On 6/12/06, Jon Smirl <jonsmirl@gmail.com> wrote:
> On 6/12/06, Garrett Rooney <rooneg@electricjellyfish.net> wrote:
> > On 6/12/06, Jon Smirl <jonsmirl@gmail.com> wrote:
> >
> > > I suspect using file system extended attributes would be a lot more
> > > efficient than separate files in revprops.
> >
> > Sure, it might be, but it would also be totally unportable and thus a
> > non-starter.
>
> You could simply test if they were available when the repository was
> created and use them when possible. Provide a tool to copy from the EA
> to a revprops file if you are going to copy the repository someplace
> that doesn't support them.
>
> Something needs to be done to help performance. It shouldn't be taking
> four+ days to extract all of the change sets from a repostory. It only
> took cvs2svn one day to get them into the same repository.
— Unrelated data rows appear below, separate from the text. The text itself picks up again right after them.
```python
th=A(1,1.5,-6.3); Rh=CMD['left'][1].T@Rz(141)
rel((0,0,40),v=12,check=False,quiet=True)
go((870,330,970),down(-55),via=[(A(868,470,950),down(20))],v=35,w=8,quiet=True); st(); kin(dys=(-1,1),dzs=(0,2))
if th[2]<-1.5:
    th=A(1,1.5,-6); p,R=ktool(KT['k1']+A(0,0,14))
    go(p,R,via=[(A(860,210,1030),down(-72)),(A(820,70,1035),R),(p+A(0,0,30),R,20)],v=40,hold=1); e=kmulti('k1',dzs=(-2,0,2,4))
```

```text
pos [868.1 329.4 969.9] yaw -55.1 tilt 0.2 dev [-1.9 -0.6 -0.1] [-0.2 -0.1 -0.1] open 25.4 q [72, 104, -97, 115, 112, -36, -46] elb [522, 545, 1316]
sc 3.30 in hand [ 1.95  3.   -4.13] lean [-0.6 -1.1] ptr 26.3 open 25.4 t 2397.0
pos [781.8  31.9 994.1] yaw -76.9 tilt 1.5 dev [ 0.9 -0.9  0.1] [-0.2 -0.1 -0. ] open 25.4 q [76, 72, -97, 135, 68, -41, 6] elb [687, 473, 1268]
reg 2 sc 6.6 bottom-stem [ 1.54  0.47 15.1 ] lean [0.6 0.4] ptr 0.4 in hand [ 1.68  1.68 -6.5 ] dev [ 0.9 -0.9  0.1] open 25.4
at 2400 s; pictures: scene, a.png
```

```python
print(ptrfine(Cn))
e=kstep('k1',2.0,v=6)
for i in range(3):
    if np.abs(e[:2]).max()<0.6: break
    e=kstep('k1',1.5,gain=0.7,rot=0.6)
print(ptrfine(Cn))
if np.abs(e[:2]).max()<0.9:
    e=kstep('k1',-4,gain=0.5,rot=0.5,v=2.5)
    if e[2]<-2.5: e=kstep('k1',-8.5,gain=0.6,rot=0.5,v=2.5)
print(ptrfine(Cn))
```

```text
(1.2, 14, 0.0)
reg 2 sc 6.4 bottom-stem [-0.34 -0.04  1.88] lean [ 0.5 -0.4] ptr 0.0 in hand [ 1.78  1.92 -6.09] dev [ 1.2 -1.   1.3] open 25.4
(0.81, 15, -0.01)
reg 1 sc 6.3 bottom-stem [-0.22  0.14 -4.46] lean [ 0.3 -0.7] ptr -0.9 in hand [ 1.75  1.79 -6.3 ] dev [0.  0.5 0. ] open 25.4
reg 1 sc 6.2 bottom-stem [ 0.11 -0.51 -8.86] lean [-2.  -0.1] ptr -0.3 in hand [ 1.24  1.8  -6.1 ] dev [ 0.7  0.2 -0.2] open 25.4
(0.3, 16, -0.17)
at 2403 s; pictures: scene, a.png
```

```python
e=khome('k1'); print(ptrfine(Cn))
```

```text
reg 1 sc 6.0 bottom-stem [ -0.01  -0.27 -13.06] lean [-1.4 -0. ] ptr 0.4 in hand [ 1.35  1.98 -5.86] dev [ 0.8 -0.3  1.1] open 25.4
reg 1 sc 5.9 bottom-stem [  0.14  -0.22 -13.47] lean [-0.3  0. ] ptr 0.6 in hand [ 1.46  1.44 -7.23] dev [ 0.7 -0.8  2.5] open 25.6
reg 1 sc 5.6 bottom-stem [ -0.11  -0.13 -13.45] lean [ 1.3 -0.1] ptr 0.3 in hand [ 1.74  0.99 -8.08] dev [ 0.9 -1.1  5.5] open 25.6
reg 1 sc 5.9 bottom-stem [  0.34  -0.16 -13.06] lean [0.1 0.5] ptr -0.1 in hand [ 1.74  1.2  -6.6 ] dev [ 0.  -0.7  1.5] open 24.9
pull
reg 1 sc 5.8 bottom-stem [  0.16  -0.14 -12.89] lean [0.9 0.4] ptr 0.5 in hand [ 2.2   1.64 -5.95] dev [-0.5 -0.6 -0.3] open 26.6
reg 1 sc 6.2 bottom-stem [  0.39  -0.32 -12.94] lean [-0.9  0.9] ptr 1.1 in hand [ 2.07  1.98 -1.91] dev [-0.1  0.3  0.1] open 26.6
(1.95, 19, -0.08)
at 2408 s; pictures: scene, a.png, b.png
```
And something can be done to help performance, if it's really a
problem of large numbers of files in a single directory you can put
revision and revprop files into subdirectories via some hashing scheme
to reduce the total size of those directories. There's no reason to
resort to nonportable APIs to solve this problem, and honestly, I find
it incredibly unlikely that it's the revprops that are causing your
problems, at least not such that reimplementing them with EAs would
make it fast enough for your needs. You'd still be hanging them off
of a file in a giant directory, which seems likely to be equally slow
to access as the current giant directory of files scheme.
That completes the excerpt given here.